En ese momento sentí arriba mío las 6 horas al volante, un flashback interno me mostró la playa que había dejado atrás para encausarme en este proyecto frustrado y bien rápido se coló la idea de tener que volver a subir al auto para manejar otras tantas vueltas al reloj. Y todo eso sin haberle sentido el olor al pasto ni poder ver cómo el 10, de medias bajas y rodete en el pelo se retrasaba unos metros para arrastrar a su defensor y con ese solo movimiento dejarle espacio al delantero para quedar mano a mano con el arquero. Todo en mi cabeza, todas imaginaciones de lo que no pudo ser. O al menos no pude ver.

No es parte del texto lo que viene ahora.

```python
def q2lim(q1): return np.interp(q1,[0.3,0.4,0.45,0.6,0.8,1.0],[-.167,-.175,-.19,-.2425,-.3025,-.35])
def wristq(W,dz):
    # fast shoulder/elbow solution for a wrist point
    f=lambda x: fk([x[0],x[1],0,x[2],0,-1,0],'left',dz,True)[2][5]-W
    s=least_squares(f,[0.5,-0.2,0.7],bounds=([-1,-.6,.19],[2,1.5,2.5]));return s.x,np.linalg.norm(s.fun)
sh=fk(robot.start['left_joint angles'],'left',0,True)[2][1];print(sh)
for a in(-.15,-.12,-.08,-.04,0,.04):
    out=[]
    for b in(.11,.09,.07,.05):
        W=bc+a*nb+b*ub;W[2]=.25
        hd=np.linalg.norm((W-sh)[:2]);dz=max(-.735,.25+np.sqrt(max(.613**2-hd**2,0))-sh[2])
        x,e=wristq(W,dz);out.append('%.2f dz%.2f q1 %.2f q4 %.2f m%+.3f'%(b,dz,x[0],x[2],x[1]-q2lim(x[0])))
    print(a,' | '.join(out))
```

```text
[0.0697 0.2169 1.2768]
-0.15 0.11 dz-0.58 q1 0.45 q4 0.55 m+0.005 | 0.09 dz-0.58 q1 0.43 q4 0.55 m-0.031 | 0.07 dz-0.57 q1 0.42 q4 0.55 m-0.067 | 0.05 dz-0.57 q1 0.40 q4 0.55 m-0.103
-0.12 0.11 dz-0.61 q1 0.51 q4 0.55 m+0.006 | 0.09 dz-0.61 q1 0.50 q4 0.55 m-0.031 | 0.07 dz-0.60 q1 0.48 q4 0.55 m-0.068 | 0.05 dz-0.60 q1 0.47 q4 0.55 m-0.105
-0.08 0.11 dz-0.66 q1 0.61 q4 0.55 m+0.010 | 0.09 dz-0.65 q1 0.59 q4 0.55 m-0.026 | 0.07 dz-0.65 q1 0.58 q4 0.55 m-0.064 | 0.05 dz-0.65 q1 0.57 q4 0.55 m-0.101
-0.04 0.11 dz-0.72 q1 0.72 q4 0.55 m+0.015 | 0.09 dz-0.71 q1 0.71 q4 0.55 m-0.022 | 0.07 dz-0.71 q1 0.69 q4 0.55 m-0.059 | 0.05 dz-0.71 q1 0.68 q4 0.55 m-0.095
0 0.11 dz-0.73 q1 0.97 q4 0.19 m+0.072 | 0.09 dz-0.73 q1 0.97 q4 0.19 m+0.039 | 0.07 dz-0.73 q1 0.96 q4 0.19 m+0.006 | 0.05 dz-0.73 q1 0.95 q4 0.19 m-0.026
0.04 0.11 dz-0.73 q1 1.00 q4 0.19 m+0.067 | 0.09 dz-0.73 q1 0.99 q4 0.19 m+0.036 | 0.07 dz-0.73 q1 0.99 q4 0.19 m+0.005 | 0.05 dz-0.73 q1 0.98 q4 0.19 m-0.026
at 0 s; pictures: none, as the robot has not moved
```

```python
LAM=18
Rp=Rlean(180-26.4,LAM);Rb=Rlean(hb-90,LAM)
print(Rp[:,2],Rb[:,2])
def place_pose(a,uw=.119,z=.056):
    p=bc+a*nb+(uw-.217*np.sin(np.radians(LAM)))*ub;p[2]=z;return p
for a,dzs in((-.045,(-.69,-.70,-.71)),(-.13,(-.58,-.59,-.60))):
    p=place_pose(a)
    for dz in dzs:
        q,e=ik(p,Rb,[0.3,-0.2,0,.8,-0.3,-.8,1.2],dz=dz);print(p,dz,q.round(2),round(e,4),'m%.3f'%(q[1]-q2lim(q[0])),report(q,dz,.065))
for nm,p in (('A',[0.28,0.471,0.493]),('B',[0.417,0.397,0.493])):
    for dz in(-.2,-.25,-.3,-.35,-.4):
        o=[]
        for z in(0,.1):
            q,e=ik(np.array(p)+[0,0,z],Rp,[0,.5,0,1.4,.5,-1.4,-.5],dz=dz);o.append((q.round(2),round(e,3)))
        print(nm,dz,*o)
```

Cuando me di media vuelta para volver a caminar hacia el auto, mi mirada se elevó hacia donde aún no había observado. Abrí los ojos sorprendido, por un momento me olvidé de mi frustración egoísta y me maravillé con lo que pasaba justo en la acera de enfrente. Una tribuna urbana abarrotada de gente, una azotea al servicio de los desplazados. La envidia más grande de todos los estadios de la nueva normalidad. Decenas de personas veían el partido a pesar de haberse encontrado con los portones grises cerrados para poder acceder a las gradas.
El partido terminó 0 a 0, y seguro que muy pocos lo recuerdan. Pero yo hace días que pienso, y no dejo de pensar en él, porque nunca me imaginé que iba a extrañar la sensación de encontrarme con un cartel de entradas agotadas, pero sí, en este mismo momento me pasa.